TWICE A HERO By Susan Krinard

Maybe that was it, why she studied the man with such fascination. He was…

Yes. He was part of the magic. He was the opposite of the grim reality of Liam’s bones in the tunnel, or curses that echoed down the generations. He was the incarnation of adventure itself, like an ancient idol brought to life. He was an integral part of his surroundings—the ruins, the jungle, even the rain and mud. He owned the place. He belonged here.

Mac let herself share in that belonging, experience the feeling of being suspended in time and space, free for the moment of any lingering guilt over a past she’d had no part of.

Slowly she stepped out into the rain. It baptized her with fierce joy, making a close cap of her hair and soaking her clothing in a matter of seconds, bathing face and arms and legs. She felt water trickle under her shirt and between her breasts. A tingle of awareness tightened her nipples.

Primal. Primeval. This was nature in its glory, and somehow it passed a little of that glory on to her. She wasn’t plain, ordinary Mac anymore. She was a goddess of the forest, a dauntless heroine ready to meet any challenge…

“I’ll be damned. You’re a woman!”

The man’s deep, husky voice snapped Mac out of her reverie. He had turned around; a retort was already on her lips before she got a good glimpse of his features.

“Gee, thanks for clearing that up. I—” She found herself gazing into eyes that gave new meaning to the hackneyed phrase “steely gray.” For a moment all she could do was stand in gaping silence as the man examined her with insulting thoroughness.

“I don’t believe it,” he said. “What the hell are you doing here?”

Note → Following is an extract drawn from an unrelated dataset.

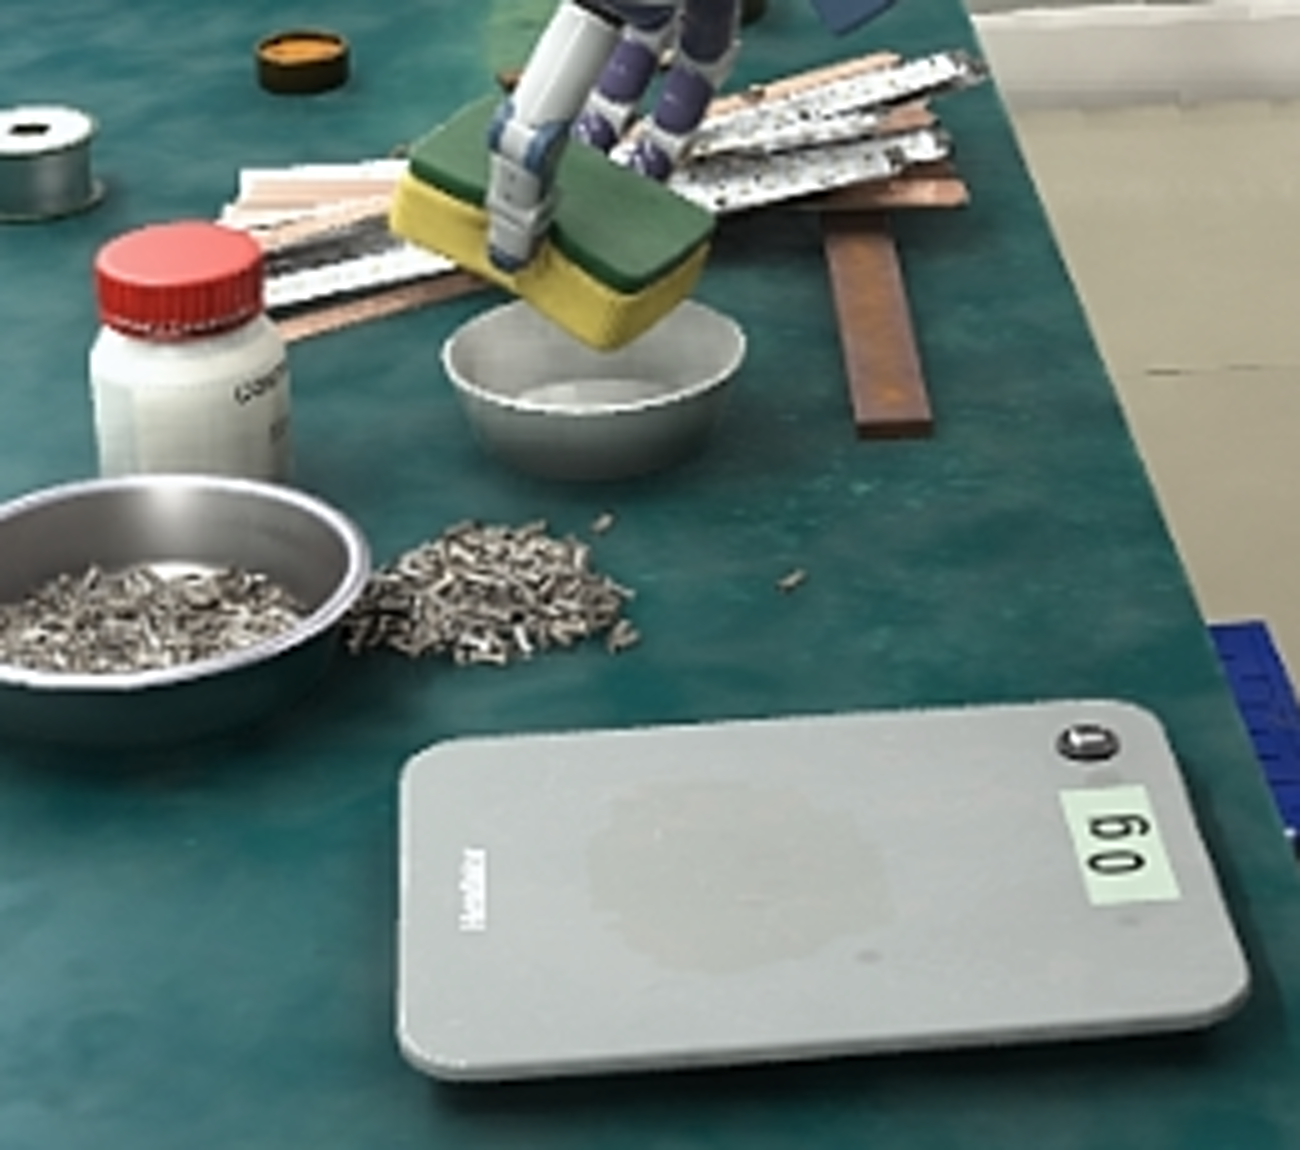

But she wasn’t really listening. She didn’t have time to resent his critical tone or his arrogant questions or the fact that he was acting just as she’d expect a typical male to act when confronted with the unimpressive MacKenzie Rose Sinclair.

All she could hear was the pounding of her own heart and the startled rasp of her own breathing. And all she could see was his strong and powerfully masculine face.

A face she recognized. A face she’d first seen months ago. A face she’d been carrying around in her backpack ever since she’d left the San Francisco International Airport for the wilds of Central America.

The man was the spitting image of Liam O’Shea.

Chapter Three

The best of prophets of the

future is the past.

—George Noel Gordon, Lord Byron

MAC FELT HER mouth go completely dry even as the rain trickled from her nose onto her lips and dripped from her chin.

“I don’t believe it,” she whispered. “What the hell are you doing here?”

She had the vague notion that his lips moved in some kind of reply, but there was a buzzing in her ears that blocked out any sound. All she could do was fight off the impulse to burst into frankly hysterical giggles.

Out of all the things that could have happened to her in this incredible place, nothing could be quite so unbelievable. Or so appropriate. She’d come seeking absolution from Liam O’Shea, and she’d found him. First his bones, and then his modern-day clone.

Her discovery stared at her and she stared back, so struck by the absurdity of it all that her shock faded quickly into a curious detachment.

Yes, the likeness was almost flawless. This pseudo-Liam was a little harder, a little more daunting than his photographic counterpart. His hair was a little longer, his eyes paler, his face more weathered with experience. And, if possible, more handsome.

Oh, not in the conventional sense. He was Harrison Ford and Daniel Day-Lewis and Timothy Dalton rolled into one, with perhaps a dash of a young Charlton Heston thrown in. Masculinity personified, with not one iota of boyish softness. His jaw was set, and she could tell he wasn’t too happy about something.

Why shouldn’t he be happy? Mac was feeling almost giddy, no longer quite tethered to reality. Or to anything else that would normally send her hotfooting in the opposite direction—such as the critical gleam in his eye that surely found her wanting.